Naïza Fadjanie Saint Germain : du sang neuf dans le théâtre de ces «Nouvelles Dramaturgies d’Haïti»

Cette anthologie de 12 textes dramatiques est une publication soutenue par AROCH et OIF, coordonnée par Guy Régis Jr et publiée par Edisyon Chimen. Chimen, de l’Association Quatre chemins en collaboration avec la compagnie Nous théâtre, créée dans l’objectif d’offrir un espace de diffusion et de publication aux dramaturges haïtiens. Cette publication regroupant douze textes dramaturgiques (de 6 autrices/6 auteurs) dont deux sont en créole, sera disponible dans toutes les bibliothèques en Haïti ainsi que dans plusieurs pays francophones. « Le purgatoire » de la dramaturge Naïza Fadianie Saint Germain est le deuxième texte du deuxième tome.

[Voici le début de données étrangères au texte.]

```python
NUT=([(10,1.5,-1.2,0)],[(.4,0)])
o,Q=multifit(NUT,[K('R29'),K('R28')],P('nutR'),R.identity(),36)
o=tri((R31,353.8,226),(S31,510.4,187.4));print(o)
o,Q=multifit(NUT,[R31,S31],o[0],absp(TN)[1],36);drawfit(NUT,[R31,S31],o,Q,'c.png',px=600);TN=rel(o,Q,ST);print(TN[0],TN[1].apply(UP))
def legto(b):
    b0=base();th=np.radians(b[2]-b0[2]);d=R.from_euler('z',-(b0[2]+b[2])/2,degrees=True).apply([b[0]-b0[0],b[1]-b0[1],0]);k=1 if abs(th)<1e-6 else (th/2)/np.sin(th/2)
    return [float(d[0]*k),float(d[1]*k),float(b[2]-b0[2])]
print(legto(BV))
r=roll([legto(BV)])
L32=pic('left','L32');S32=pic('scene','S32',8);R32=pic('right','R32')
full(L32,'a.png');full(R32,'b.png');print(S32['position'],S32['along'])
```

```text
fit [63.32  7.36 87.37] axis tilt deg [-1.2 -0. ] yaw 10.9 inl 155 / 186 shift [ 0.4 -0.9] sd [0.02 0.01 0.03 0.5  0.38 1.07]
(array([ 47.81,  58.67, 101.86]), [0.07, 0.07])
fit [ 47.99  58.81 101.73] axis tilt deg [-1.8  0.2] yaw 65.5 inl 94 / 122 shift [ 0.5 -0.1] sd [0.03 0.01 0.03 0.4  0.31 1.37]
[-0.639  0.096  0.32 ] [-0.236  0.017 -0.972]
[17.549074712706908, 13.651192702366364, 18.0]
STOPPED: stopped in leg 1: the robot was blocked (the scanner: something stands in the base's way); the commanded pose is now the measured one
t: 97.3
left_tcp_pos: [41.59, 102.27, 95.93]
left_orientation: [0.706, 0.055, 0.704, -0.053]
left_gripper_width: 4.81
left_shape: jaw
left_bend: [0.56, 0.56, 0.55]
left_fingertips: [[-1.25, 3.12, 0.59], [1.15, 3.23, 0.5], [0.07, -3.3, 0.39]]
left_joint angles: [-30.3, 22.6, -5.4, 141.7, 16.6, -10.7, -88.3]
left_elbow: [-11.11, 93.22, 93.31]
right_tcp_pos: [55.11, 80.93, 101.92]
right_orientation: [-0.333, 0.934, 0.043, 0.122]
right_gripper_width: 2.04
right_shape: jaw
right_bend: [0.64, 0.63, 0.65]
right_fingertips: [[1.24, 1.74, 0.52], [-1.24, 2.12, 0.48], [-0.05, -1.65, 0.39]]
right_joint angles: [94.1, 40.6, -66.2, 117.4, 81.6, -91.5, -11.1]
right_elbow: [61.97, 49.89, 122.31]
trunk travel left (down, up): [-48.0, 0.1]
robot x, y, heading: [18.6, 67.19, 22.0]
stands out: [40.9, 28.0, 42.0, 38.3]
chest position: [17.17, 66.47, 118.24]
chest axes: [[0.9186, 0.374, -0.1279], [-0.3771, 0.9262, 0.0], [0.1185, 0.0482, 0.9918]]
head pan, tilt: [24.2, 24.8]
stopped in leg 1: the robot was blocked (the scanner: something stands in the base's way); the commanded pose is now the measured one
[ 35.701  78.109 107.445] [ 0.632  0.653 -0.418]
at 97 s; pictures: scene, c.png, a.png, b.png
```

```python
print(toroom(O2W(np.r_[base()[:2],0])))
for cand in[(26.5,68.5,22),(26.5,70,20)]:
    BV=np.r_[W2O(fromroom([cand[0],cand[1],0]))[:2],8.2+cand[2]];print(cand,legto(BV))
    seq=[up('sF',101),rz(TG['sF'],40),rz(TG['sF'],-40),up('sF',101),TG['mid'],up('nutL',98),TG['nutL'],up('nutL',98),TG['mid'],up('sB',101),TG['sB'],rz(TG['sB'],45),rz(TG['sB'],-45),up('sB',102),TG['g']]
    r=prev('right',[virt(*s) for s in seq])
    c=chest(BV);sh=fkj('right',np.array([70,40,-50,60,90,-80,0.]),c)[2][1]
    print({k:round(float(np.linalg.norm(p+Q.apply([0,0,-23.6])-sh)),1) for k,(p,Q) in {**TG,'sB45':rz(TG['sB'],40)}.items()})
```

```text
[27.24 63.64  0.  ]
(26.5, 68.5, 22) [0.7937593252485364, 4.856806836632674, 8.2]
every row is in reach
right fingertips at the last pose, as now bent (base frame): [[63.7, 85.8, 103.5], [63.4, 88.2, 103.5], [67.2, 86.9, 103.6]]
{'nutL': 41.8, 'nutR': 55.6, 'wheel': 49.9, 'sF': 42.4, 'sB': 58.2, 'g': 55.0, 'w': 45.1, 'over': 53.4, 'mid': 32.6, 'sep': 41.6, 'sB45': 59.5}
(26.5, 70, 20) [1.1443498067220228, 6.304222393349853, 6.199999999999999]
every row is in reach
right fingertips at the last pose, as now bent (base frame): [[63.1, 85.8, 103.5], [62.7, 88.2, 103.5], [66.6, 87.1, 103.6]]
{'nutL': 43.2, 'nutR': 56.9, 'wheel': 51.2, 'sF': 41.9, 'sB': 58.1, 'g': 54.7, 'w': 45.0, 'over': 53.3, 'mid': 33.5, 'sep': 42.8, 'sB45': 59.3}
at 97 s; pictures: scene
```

Découvrons ensemble le résumé (la trame) et la présentation (l’à-propos) de ce texte.

À propos
Naïza Fadjanie Saint Germain n’a pas froid aux yeux : le ton est donné dès
la liste des personnages. La présumée virginale Juliette Capulet de William
Shakespeare côtoie des femmes scandaleuses : l’Américaine Linda Lovelace
(1949-2002), star du porno mondialement renommée pour sa prestation dans
Gorge profonde de Gérard Damiano (1972) et Lili Elbe (1884-1931), peintre
danoise, première transsexuelle opérée connue. Auteur de Man into Woman,
elle mourut à la suite d’une transplantation d’utérus. Quant à Tamar, figure
biblique de la femme bafouée et répudiée, elle se vengea de son beau–père
Juda, en obtenant par la ruse qu’elle partage sa couche et mette au monde deux
jumeaux … De cet inceste inversé descendront les rois David et Salomon…
Il n’est cependant pas question de prendre ces personnages au pied de la
lettre et d’explorer leur biographie. Ces femmes ne sont que des figures
mythiques, prétextes à tisser une comédie irrévérencieuse. Et si elles font
assaut d’érudition, elles ne mâchent pas leurs mots pour autant et prennent
plaisir à se lancer à la figure des vacheries, dans une surenchère perpétuelle de
provocations. Les références littéraires, cinématographiques qu’elles déploient
ne sont pas à prendre au pied de la lettre, car elles ne jouent que comme toile
de fond et alimentent les joutes verbales de ces figures de fiction, dont elles
constituent la chair.


Bien que, de temps à autre, un gardien invisible tente de calmer le jeu, ce
purgatoire n’a rien du lieu d’expiation évoqué par la Bible ! Dans cette salle de classe hors du temps, les pécheresses ne se repentent que de leur passée
qu’elles se reprochent mutuellement … Au nom de la liberté sexuelle et de la
libération des femmes.


« Lili : Tu seras toujours et encore un puits sans fin de sottises et de chairs
avariées. Linda, une femme maltraitée.


Linda Lovelace : Tu seras toujours et encore un puits sans fin de simulacres
et de mascarades Einar, un projet raté. Tu ne seras jamais une femme comme
moi, celle qui enfante, celle qui allaite.


Lili Elbe : On ne nait pas femme, on le devient. C’est toute une éducation. »
La leçon de grammaire qui s’égrène tout au long de la pièce porte sur
un distique de l’écrivain humoriste Alphonse Allais, cité notamment par
Guillaume Apollinaire dans les Onze mille verges : « La trépidation excitante
des trains / Nous glisse des désirs dans la moelle des reins » Le ton est donné
et l’autrice surenchérit avec Les Fesses de Paul Verlaine, déniché par Tamar à la bibliothèque...


L’autrice s’amuse avec toutes ces citations et ces anachronismes. Elle rassemble
dans un joyeux méli-mélo les univers disparates de la tragédie élisabéthaine,
de la Bible, et de célébrités défuntes pour créer des personnages hauts en
couleur. L’écriture galope: avec des répliques courtes, cinglantes, des trouvailles
verbales inattendues et un grand éventail d’impertinences… Il fallait oser.